Barr originally had plans just for Batman to take a small leave of absence from the Justice League, so that his role on this new team would feel committed to. His editor at the time, and for most of the Outsiders run, Len Wein, said it would make for a better story if Batman straight up quits the Justice League. This of course led to the infamous and very iconic first issue cover of the run, where we see Batman telling the Justice League, and the readers, that he was done with the Justice League.
Batman and the Outsiders #1 (1983)
Upon first seeing this issue, a new reader would be floored. Batman quitting the Justice League? Unheard of. And who were these nobodies? They couldn’t possibly be better than the amazing Justice League. The surprised expressions on the Justice League would match the reader seeing this on a comic stand for the first time. And this wasn’t some clickbait title page either. This wasn’t some random issue of the Justice League where Batman quits for a single issue. This was a brand new run. You would just have to pick it up to see what happened to cause this.
This new team he would be joining would be comprised of outcasts and nobodies. People who could never find a place among the other costume clad heroes because of how differently they operated. Outsiders, if you will. Barr included both original heroes made just for this run, as well as silver-age nobodies that didn’t really get a good time to shine before.
Black Lightning. Born from the Blaxploitation craze of the 70s and 80s, Jefferson Piece has martial arts and electricity based superpowers. Katana. Japanese renegade with a magic sword, she is as ruthless as she is skilled with a blade. Metamorpho. Shapeshifting master of all the chemical elements that make up our world. Halo. The mysterious young girl with an array of light-based powers and an unknown origin. Geo-Force. With all the powers of the very earth itself, he fights to defend his homeland of Markovia.
And other spirits there are standing apart
Upon the forehead of the age to come;
These, these will give the world another hearts,
And other pulses.

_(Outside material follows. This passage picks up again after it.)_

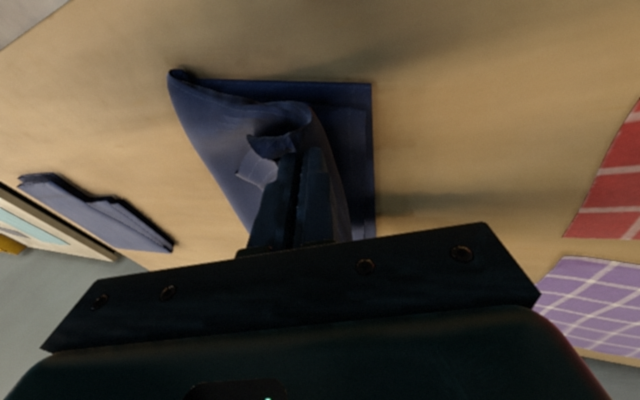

Hear ye not the hum
Of mighty workings?
Listen awhile, ye nations, and be dumb.
-John Keats, Addressed to [Haydon]
Opening the first page, we are introduced to this passage from one of John Keat’s many Odes. It’s a bit archaic in its old English and poetic structure, but to summarize it all, the poem discusses the works and majesties of those above us, and our own ignorance to their accomplishments. It is a two-layer meaning, as our story opens narratively with Batman learning that his good friend Lucius Fox has been taken prisoner during a civil war in the land of Markovia. Batman’s eyes are opened to not only just how unstable the world has become, but also how institutionalized the Justice League has become, as they obey the whims of governments and refuse to intervene in the Civil War. The Justice League has become unaware of the true goings on in the real world, aloft in their satellite.
Another reading for this poem could be that the Outsiders themselves are the ignored wonders and majesties of the world. Their heroic deeds left unnoticed by a world used to more charismatic heroes like the Justice League themselves.

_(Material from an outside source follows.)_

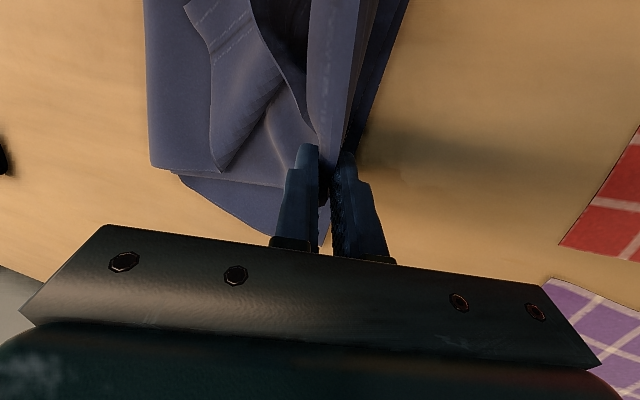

After Batman leaves the league and ventures off into Markovia, we break apart the story to explore who these other heroes are. What makes them worthy of Batman choosing the work with them over the Justice League?
We first meet Prince Brion of the aforementioned Markovian royal family. Markovia has been mentioned before with the Teen Titan’s infamous member, Tara Markov, who is sister to Brion and his brother Gregor. The same procedure that gave Tara her powers will now be done to give Brion his own earth-based abilities. Provided to him by a scientist named Dr. Jace.
We are then introduced to Rex Morpho, who has arrived in Markovia to find Dr. Jace.
Then we meet Black Lightning, who is working with Batman already, operating undercover to negotiate with the army that has kidnapped Lucius Fox. But before he can complete the deal, the general he was speaking with is assassinated, with Black Lightning accused of conspiring with Katana, who now flees the soldiers seeking retribution.
Batman goes off to save Black Lightning from the soldiers, and runs into a teen girl with bizarre powers and total amnesia. He promises to help her find her truth if she helps him safe his friends. Unfortunately, the forces at work would not allow such a story to end so smoothly. Brion and Rex are captured by the enemy army when they raid Dr Jace’s lab, and Batman is captured with Halo’s inexperience leads to him being discovered and captured. Ending the story on a cliffhanger about their safety.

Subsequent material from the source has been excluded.